Спешили с фронта на всеказачий съезд. Сам Василий не был делегатом. Но состоял в адъютантах при хорунжем, которого полк отправил в столицу. Ехали в поезде вместе с пехотной солдатней. И коней в полку оставили. Теперь Василий думал: хорошо, что так. В Петрограде по всем статьям была неустроенность. Продовольствия и для человека было трудно достать, а фуражировать коня сложнее, чем человека. Опять же, на улице холодно. Ветер. То мокрый снег, то дождь, то не пойми что, однако мерзкое и противное опускается с неба на дома, людей, лошадей. И люди прячут себя в домах, а лошади тоже нужно где-то себя спрятать. Но теперь все стало сложно, все нарушено, не было ни удобств, ни порядка.
Гринев помнил, как выглядел Петроград тому назад полтора года. Казак ехал через столицу на фронт. И получил два дня вольных, пока формировалась маршевая рота. Ох и погулял Василий в городе! А было лето, лето теплое, ласковое. И диковинно было, что солнце почти не заходит, светит чуть ли не сутками, а когда и настанет ночь, то белесая и короткая, так что и звезды не успевают вылупиться из небесной кладки, а уже снова утро. Катался казак Василий по реке Неве на теплоходиках с музыкой, гулял по проспектам, захаживал в чайные, с барышнями знакомился. Всюду казака привечали, бывало, в чайной, узнав, что едет молодой казак на войну, устраивали ему овацию и наперебой угощали водкой. Высокий был в обществе патриотизм. А уж как царя-то любили!
Василий удостоился однажды видеть особу Его Императорского Величества. Николай Второй приехал из Гельсингфорса и на вокзале царский поезд встречал ликующий русский народ. Царь вышел из вагона, махал толпам рукой, закурил, а потом окурок бросил на пути между шпал. Гринев тогда спрыгнул на рельсы, подобрал окурок и поцеловал его. И положил в нагрудный карман черкески, ближе к сердцу. Видевшая этот подвиг публика рукоплескала казаку, а когда Гринев пошел от вокзала, то подбегали хорошенькие барышни и целовали его в щечку.
С другими барышнями, которые не только в щечку поцеловать умеют, Гринев тоже встречался. И хороший, утомленный, но радостный, поехал со своей маршевой ротой казак Василий Гринев на фронт. Хотелось ему совершить что-то удивительное, заслужить славу и честь, а если Богу будет угодно, то и пострадать за други своя и умереть было не страшно. Хотя, конечно, лучше было бы не умирать. Потому что в станице ждала казака молодуха жена с малюткой доченькой.

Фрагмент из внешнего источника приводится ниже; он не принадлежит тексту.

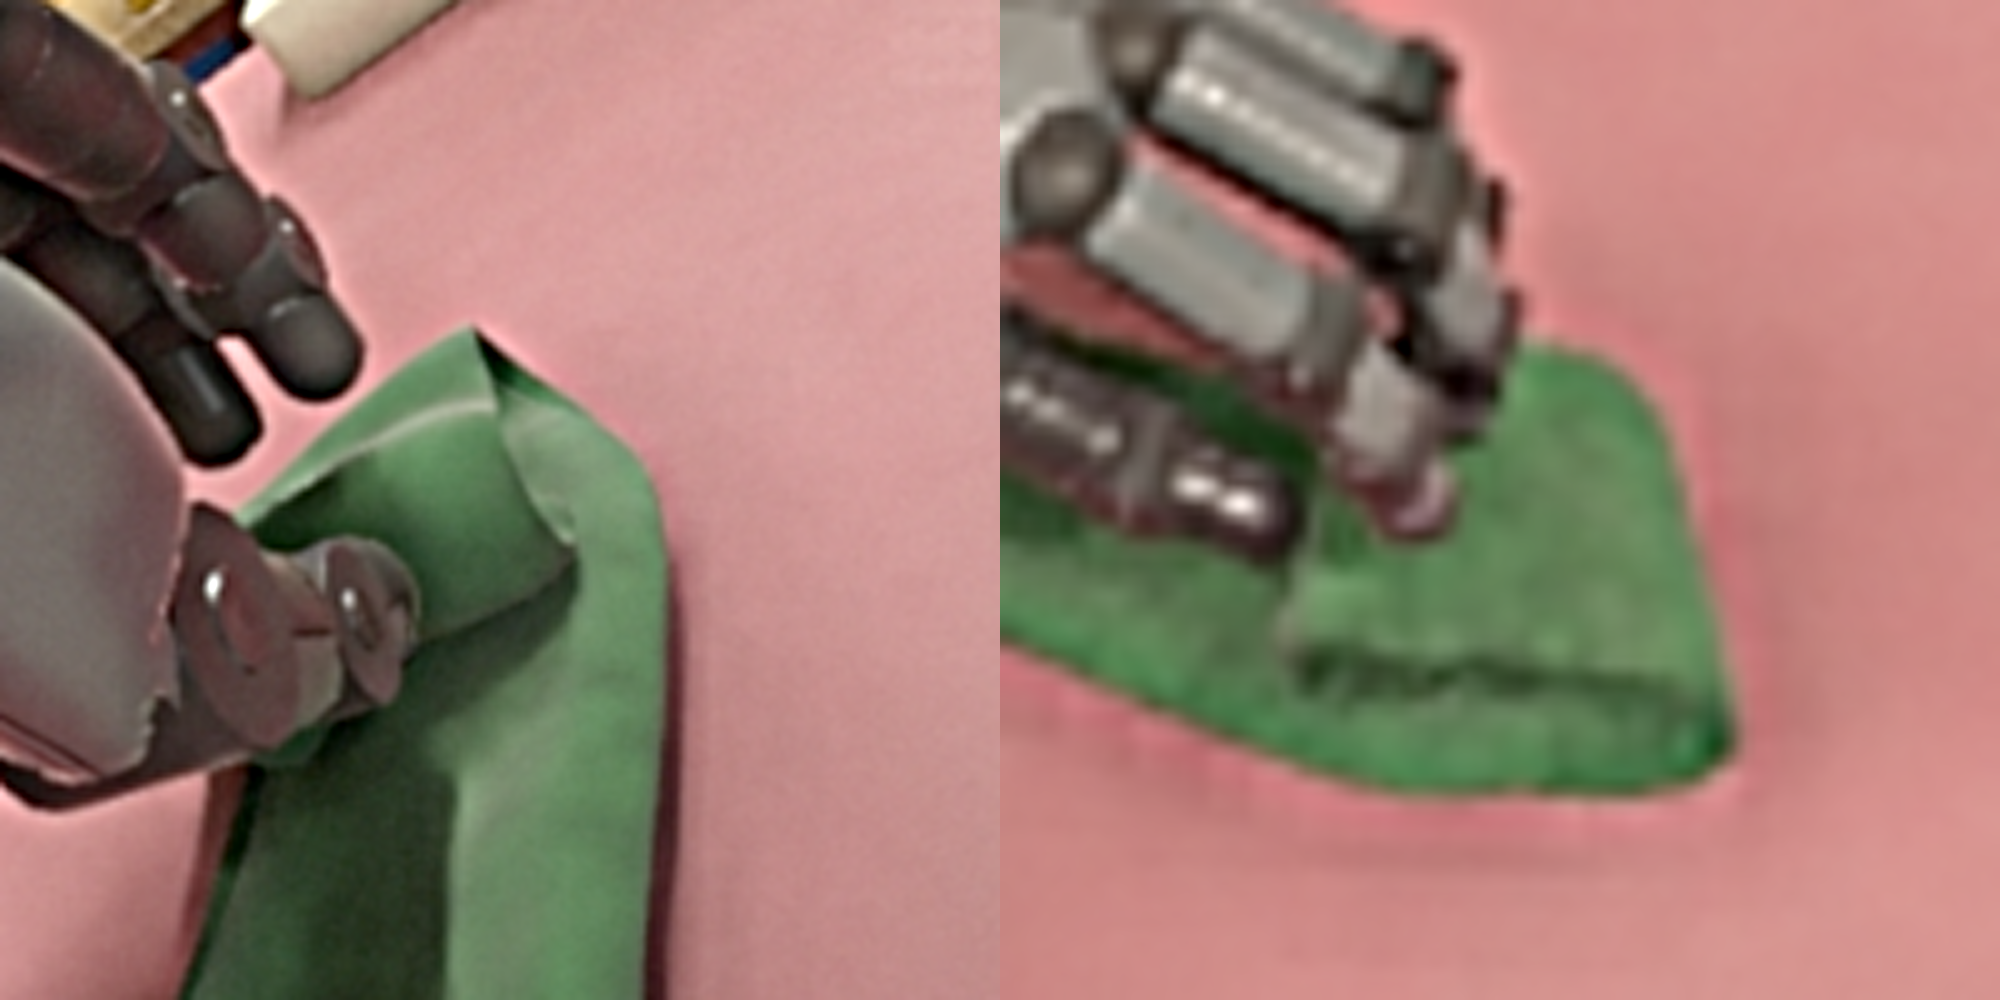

А потом была война. Редкие удалые рейды в конном строю. Редкие, да и все равно бестолковые, встреченные пулеметами и артиллерией умного немца. И долгие, долгие месяцы окопной, блиндажной, лагерной жизни. Ведь и казаков в траншеи засунули. Василий ни разу не был убит, и даже ранения избежал. Но устал зверски от этой дурацкой, тоскливой, вшивой, тифозной длительности никуда не проходящего, не исчезающего, как ему положено исчезать, вязкого, липкого, как слякоть, времени. Словно бы солнце белых ночей постоянно висело над фронтом, все время одно и то же. Но то было плохое солнце, дурное и злое. Устали все.

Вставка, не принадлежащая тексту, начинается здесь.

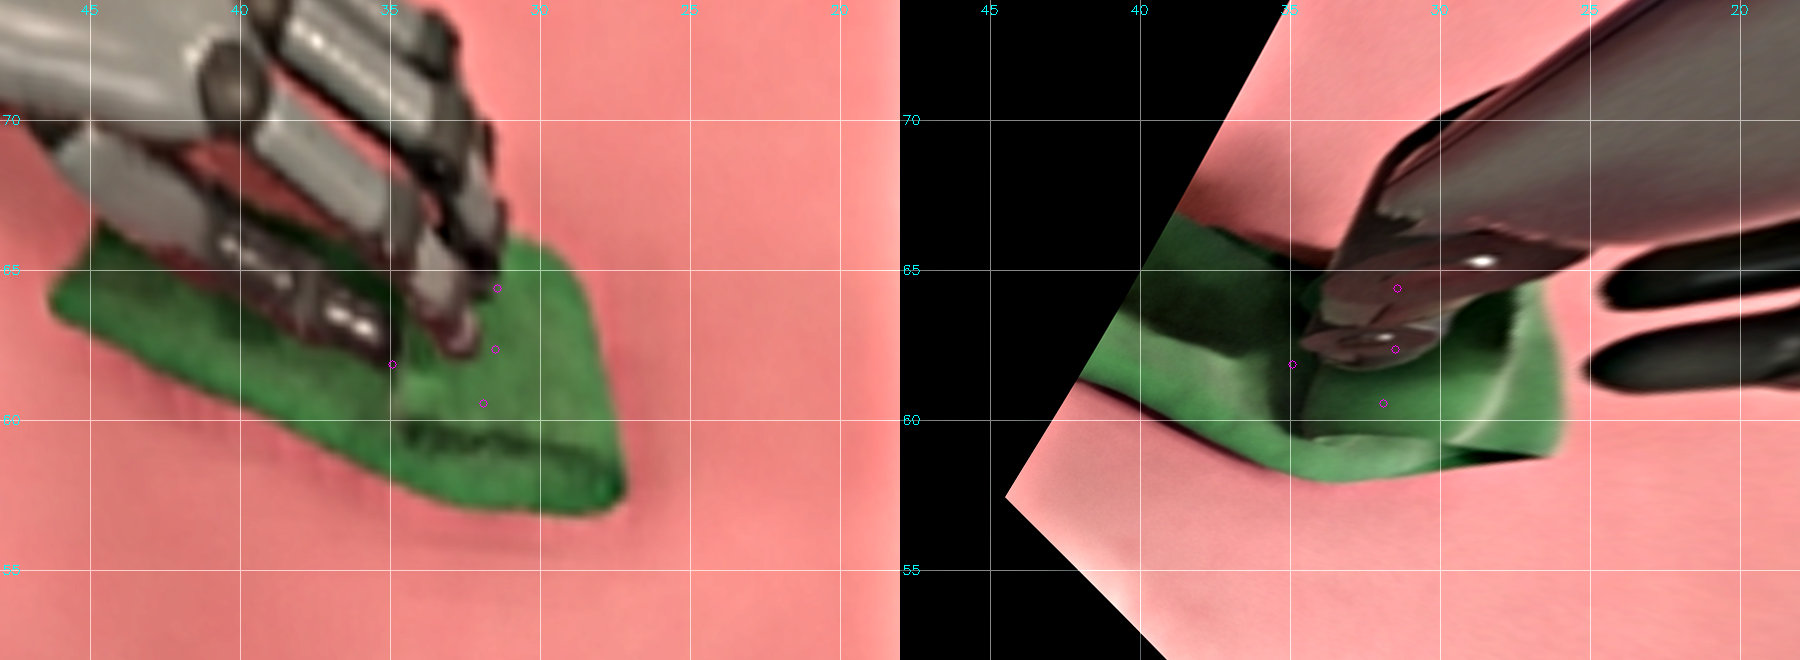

Начали казаки думать и говорить. За веру, царя и отечество. Так разве трогал немец нашу веру? Верь себе сколько хочешь, молись да кланяйся. И на отечество наше никто не посягал. Сами мы полезли на запад, в чужую страну. А царь, он, конечно. За царя можно и умереть в быстром бою. Но четвертый год кормить вшей – это же ни царю, ни Богу, ни ешкиной матери. А потом и царь отрекся.